As Edmund promised, our expedition through the Northern Mariana Islands has indeed been a mystical journey. Setting sail from Sarigan, we have stopped at and passed by many a volcanic peak along the way. From dawn till dusk, the views from topside have been nothing short of spectacular. While this is true for many of the places where our research takes us, it seems especially true in this part of the world.

Sunset over the two stratovolcanoes of Pagan. NOAA photo by Jake Asher.
Our first stop after Sarigan was the island of Pagan, one of the larger islands in the Northern Marianas. Not only is the shape of the island unique compared to the singular cone-shape of the other islands in the northern part of chain, but it is also one of the most geologically active. Just this past year, a U.S. Fish and Wildlife Service research camp left the island due to increased volcanic activity. The largest eruption in recent history was in 1981—the few remaining residents on the island had to be evacuated—though it has erupted several times since then with one relatively minor event in late 2006 just months before CRED’s 2007 research cruise to the region.
The view from the Hi’ialakai of Mount Pagan. NOAA photo by Annette DesRochers.
Despite the obvious beauty of the island, I for one have been partly disappointed since we arrived. Everyone that has been to this region talks about seeing Mount Pagan, the northern volcano on the island, steaming in the distance. As you see in the picture above, not a speck of smoke to be seen; nothing but blue skies and white fluffy clouds. I guess it could be worse.
Early morning launch near the northeast side of Pagan where large rock formations jut out from the sea. NOAA photo by Jake Asher.
It's business as usual as the dive teams set out for a day of operations. That being said, I don’t think any of the divers, even those who are now on their fifth research cruise to the region, ever tire of the sites above or below the sea surface. One of the REA fish divers was sharing her photos with me from her surveys here at Pagan, and even she can’t get enough of some of the species they find here such as the variations of anemonefish in the pictures below.
Clark's anemonefish (Amphiprion clarkii). NOAA photo by Paula Ayotte.

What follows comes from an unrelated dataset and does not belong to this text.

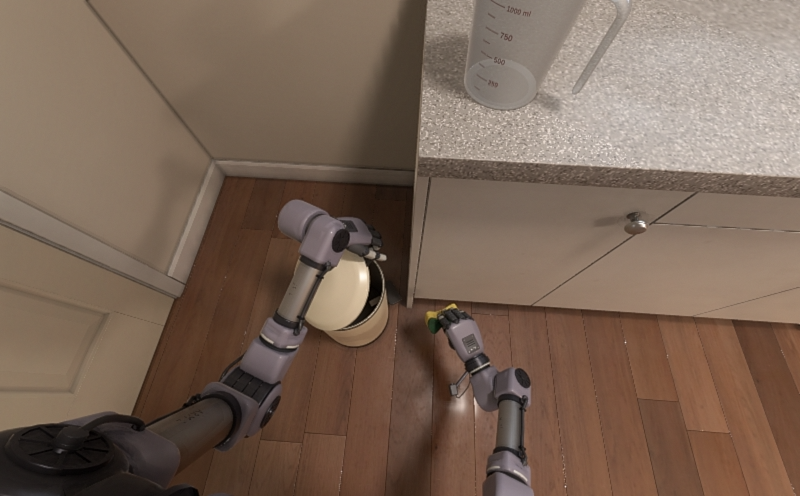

Pink anemonefish (Amphiprion perideraion). NOAA photo by Paula Ayotte.
And the oceanography team, normally busy underwater deploying and recovering various oceanographic instruments, took time out to enjoy some of the spectacular corals that are found here.

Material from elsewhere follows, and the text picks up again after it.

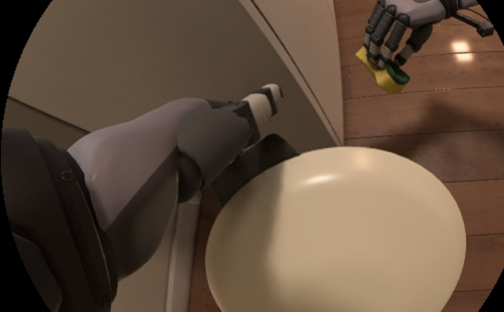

A mushroom coral (Fungia sp.). NOAA photo by Oceanography team.
Previous RAMP surveys have noted a number of underwater stressors to the coral reef habitats here at Pagan, from a large increase in cyanobacteria cover (i.e., blue-green algae) seen island-wide in 2009, to persistent Acanthaster plancii (crown-of-thorns) populations. Thankfully, our recent surveys revealed that neither appear to be currently causing stress to the benthic environment here.
Peering through the rock formations, you can see a glimpse of the volcano in the background. NOAA photo by Paula Ayotte.

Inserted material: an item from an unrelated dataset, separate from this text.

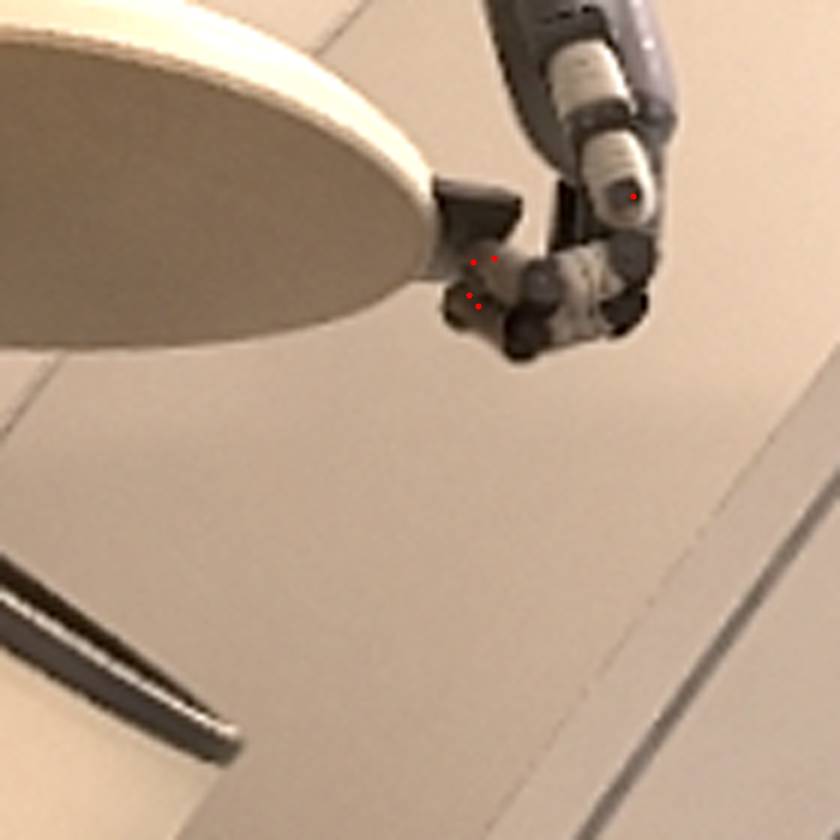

At the end of a long day, the divers’ route back to the ship takes them around the north side of the island past the amazing rock formations, but their work is not yet done. It takes several players to safely deliver the small boats back into their cradles on the Hi’ialakai. We're well into the second leg of this cruise, and yet, no matter how tired or routine it might seem, safety always comes first.
Chief Scientist Jake Asher snaps his camera just in time to show AB Carmen Greto throwing the lines to one of the divers on HI-2. NOAA photo by Jake Asher.
After three days of surveys here at Pagan Island, it's time to move on to our next destination. Next stop on our journey, Asuncion Island.